BTW, possessive "its" has no apostrophe. Trust me, I'm a teacher ;-)
Mikemcneil · 61-69, M
By saying that in your opinion victims of bullying should look after themselves better you are of course judging them. It's ridiculous to say that you personally dealt with bullying by using your intelligence. A witty comeback won't stop many punches. In effect you're saying that people of lesser intelligence should study more. If that isn't you being judgmental what is it? What is your school policy on the prevention of bullying? Why is it that you think you know better?
Nathan1989 · 31-35, M
@Mikemcneil I think where we misunderstand each other is on the idea of blaming the victim. I'm certainly not suggesting that's right. My school has a zero tolerance policy on victimization and I fully support that. Nor am I suggesting that bullying is ever the bullied kids' fault.

It's not a matter of "intelligence," it's about learning to deal with difficult social situations intelligently (which, thankfully, I was).

I'm just saying that young people deserve more support in dealing with those situations rather than the easy response of telling them that they should report the matter (and thus become victims).

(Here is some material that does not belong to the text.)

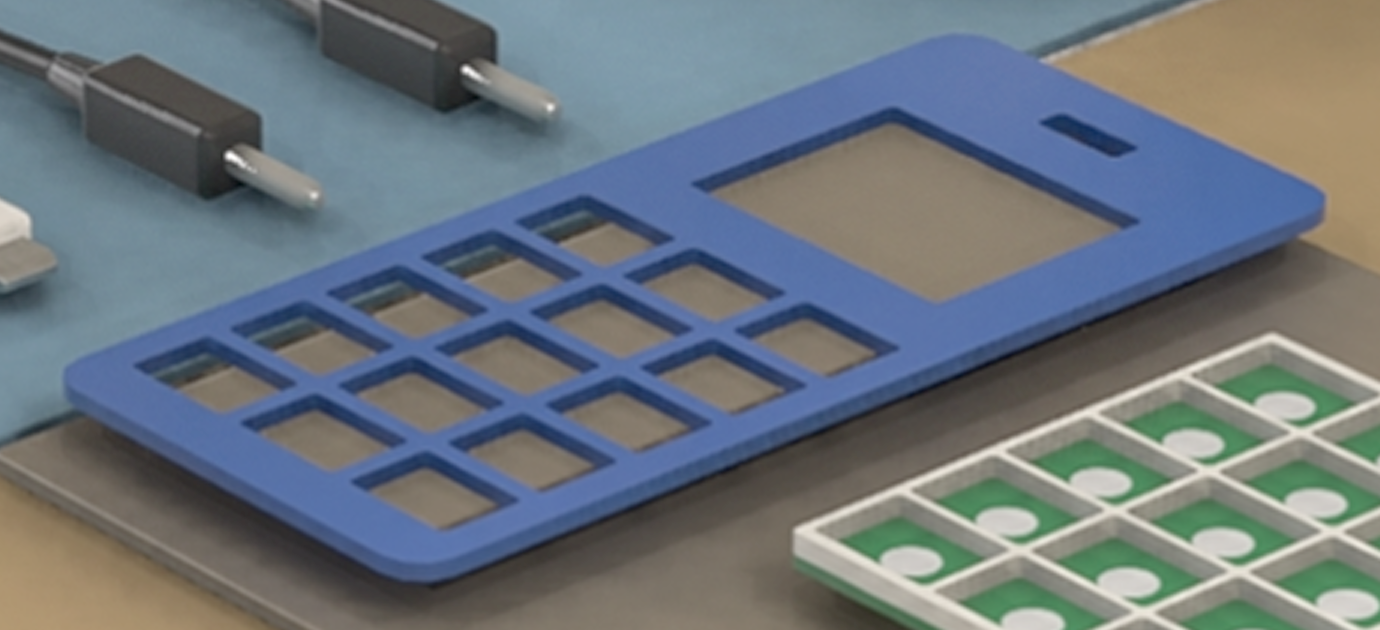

Trouble is, many kids don't report bullying because they are too proud; others because they feel that they're to blame (often for very personal reasons: because they're gay, or physically different, or they smell... or -- dare I say -- they're from a different cultural background). If they aren't taught ways to deal with abusive situations, then they become sitting ducks.

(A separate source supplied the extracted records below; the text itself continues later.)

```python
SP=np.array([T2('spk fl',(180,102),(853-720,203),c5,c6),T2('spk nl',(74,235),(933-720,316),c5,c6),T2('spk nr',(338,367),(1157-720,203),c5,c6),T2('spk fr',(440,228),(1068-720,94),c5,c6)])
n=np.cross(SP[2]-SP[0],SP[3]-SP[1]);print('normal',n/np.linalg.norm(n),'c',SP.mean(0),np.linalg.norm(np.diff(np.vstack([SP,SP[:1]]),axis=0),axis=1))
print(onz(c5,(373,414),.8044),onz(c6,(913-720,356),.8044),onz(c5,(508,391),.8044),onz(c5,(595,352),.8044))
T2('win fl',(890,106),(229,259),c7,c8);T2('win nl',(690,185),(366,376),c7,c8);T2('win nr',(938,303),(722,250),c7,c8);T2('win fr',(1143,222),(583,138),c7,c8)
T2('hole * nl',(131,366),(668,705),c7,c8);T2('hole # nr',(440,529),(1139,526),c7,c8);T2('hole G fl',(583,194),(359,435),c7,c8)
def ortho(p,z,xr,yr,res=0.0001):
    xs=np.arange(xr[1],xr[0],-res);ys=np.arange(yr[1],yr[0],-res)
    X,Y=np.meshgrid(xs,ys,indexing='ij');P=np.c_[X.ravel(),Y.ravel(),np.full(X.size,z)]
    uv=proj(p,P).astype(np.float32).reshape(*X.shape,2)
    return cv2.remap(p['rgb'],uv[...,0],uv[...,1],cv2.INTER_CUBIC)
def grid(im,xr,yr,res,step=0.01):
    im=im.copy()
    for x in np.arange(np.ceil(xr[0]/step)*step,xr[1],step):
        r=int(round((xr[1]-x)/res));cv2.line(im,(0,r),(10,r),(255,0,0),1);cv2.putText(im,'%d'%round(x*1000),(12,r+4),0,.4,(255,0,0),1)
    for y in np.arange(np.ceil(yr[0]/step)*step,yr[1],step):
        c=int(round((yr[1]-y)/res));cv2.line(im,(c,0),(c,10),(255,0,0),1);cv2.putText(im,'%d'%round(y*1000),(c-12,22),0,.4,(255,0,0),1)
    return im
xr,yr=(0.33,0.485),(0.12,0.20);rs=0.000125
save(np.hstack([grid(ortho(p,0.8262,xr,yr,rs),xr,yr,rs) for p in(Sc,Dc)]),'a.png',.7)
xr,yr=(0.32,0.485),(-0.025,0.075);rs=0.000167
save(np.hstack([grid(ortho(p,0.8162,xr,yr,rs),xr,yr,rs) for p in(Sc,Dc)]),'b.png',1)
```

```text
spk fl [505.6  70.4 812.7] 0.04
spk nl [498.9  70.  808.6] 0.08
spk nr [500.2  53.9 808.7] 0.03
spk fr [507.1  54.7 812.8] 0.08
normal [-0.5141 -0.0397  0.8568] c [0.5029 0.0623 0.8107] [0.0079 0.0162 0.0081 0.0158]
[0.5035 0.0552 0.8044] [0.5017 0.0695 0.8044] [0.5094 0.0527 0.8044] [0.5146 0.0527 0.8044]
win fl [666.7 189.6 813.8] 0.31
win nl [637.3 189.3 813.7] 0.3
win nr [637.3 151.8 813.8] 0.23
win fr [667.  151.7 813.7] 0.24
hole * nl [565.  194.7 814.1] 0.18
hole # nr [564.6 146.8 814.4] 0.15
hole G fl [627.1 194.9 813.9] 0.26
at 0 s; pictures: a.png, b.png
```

I'm sure we're both equally as keen to protect vulnerable children and stamp out oppression, of course. It's just that when the tried and tested answers have failed for so many generations, I believe fresh avenues are worth exploring.

I'm a gay Jew, BTW. I know a bit about being different.

Thanks for your comments.
Mikemcneil · 61-69, M
Fair point. Where I disagree with you is when you say bullying and how you react to it is a state of mind. The only way to eradicate bullying is to have a zero tolerance attitude. Sure you can try and change how the victim deals with it but that's just moving the problem on to someone else. Acceptance of bullying normalises the problem.
Nathan1989 · 31-35, M
@Mikemcneil [i] Acceptance of bullying normalises the problem.[/i]

I couldn't agree more. Unfortunately, "zero tolerance" has failed to eradicate bullying. I believe self-empowerment is part of the answer, that's all.

It takes more effort, though.
Mikemcneil · 61-69, M
Not all kids have the capacity or ability to respond to bullying by way of intelligence or attitude though. I just think it's expecting a little too much from the ones who find themselves on the end of bullying. The change really has to come either from the bully or the parents of the bully. From a sociological point of view the parents are the prime cause anyway.
Nathan1989 · 31-35, M
There will always be natural victims. I don't have an answer to that.

But they are the minority, and we have to protect them in a different way from the majority of kids. I maintain that putting "normal" kids (whatever that may mean) into a "victim" mind-set is verging on abuse.

Your last point is, of course, pertinent. Teachers with a zero-tolerance policy are armed only with Band-Aids.